The case books of John Hunter FRS, edited by Elizabeth Allen, J. L. Turk, and Reginald Murley.

London: Royal College of Medicine Services Limited, 1993.

The edition also provides invaluable information regarding Hunter's life and work, and a discussion of the existing Hunterian manuscripts and the record of their survival or loss. As an account of the unique story of the partial survival and partial destruction of John Hunter's manuscripts I quote from the summary provided by the SurgiCat website of the Royal College of Surgeons as accessed in August 2016 at this link:

"The Destruction of the Hunterian Manuscripts:

John Hunter kept many manuscript notes of his dissections, cases, and research.

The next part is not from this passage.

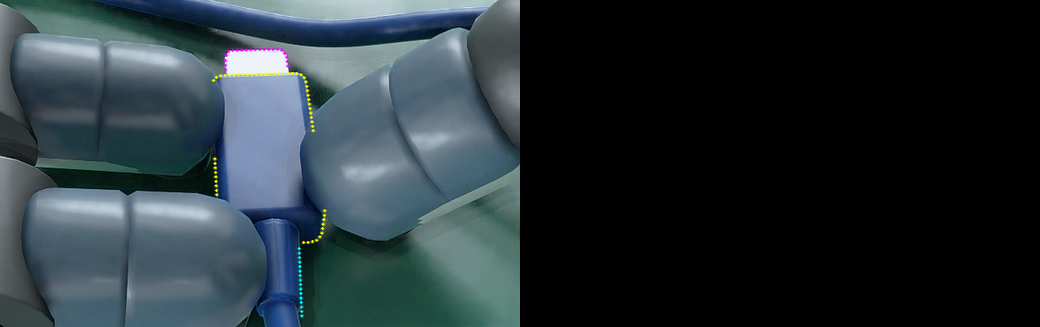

Hunter employed a number of amanuenses so that fair copies of his rough manuscripts could be taken, the rough manuscripts often being destroyed after this had been done. Hunter published two major works on the teeth in 1771 and 1778, as well as many papers on a variety of topics. However there still remained a great deal of unpublished material after Hunter’s death in 1793. These manuscripts were kept at Hunter’s house in Castle Street under the care of William Clift. Over the next six years, William Clift copied many of the manuscripts for his own reference.

John Hunter wished his collection of specimens should be offered to the British Government. In 1799 the collections were offered to The Company of Surgeons, which became The Royal College of Surgeons of England in 1800. A museum was purpose built to incorporate these collections in Lincoln’s Inn Fields. In December 1799, Sir Everard Home ordered that all the Hunterian manuscripts should be transferred to his own house.

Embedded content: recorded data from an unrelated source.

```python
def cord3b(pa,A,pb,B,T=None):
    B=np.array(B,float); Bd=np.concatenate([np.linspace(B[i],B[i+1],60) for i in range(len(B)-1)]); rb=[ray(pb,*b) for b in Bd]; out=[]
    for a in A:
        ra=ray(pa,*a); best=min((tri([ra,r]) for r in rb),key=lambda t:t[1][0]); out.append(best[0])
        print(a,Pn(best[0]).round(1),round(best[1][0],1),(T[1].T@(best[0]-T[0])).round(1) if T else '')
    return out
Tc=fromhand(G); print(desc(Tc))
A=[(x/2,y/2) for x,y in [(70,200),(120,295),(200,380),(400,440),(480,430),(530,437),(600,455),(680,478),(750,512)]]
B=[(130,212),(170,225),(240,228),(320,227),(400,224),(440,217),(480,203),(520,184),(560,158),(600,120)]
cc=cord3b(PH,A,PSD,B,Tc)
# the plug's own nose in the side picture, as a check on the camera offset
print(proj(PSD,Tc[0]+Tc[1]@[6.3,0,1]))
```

Sir Everard Home, a Hunterian Trustee and one of John Hunter’s executors, was entrusted by the Board of Trustees for the Hunterian Collections, to use the manuscripts to compile a catalogue of the specimens. However, this catalogue never appeared. In 1823, Sir Everard Home spoke to William Clift of a fire at his home resulting in the fire brigade being called, which was caused by his burning of John Hunter’s manuscripts in the fireplace.

The Hunterian Trustees began to worry about the catalogue being completed and elected a committee to consider the catalogue at their meeting in February 1824. The Board of Curators of the Museum requested on the 5th March 1824 that the Hunter manuscripts be transferred to the College as soon as possible. Sir Everard Home responded that John Hunter did not consider his manuscripts to be seen by the public due to their imperfect state and that they should instead be destroyed. Home claimed that he had spent the last 30 years using the papers for the benefit of the museum, but due to his own ill health could not continue this, and ended his executorship by destroying them.

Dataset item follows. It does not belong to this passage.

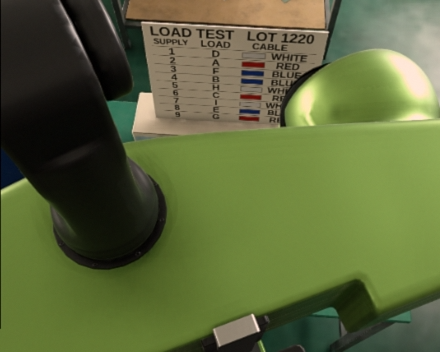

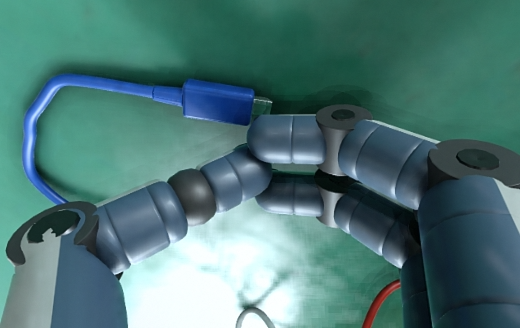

The Board of Trustees were astonished and correspondence followed between the Trustees, the Board of Curators, and Sir Everard Home. This resulted in Sir Everard Home presenting the Board of Trustees with a sealed parcel containing some of John Hunter’s descriptions of specimens, on the 27th November 1824. Sir Everard Home claimed these were all the records of Morbid Anatomy of John Hunter. The Board of Curators reported that the records were incomplete and William Clift revealed that the records when he had looked after them between 1793 and 1799 had been much more numerous. Sir Everard Home did not respond to the questions asked of him about these records, but presented the Cases in Surgery manuscripts to the Board of Trustees at the meeting on 19th February 1825.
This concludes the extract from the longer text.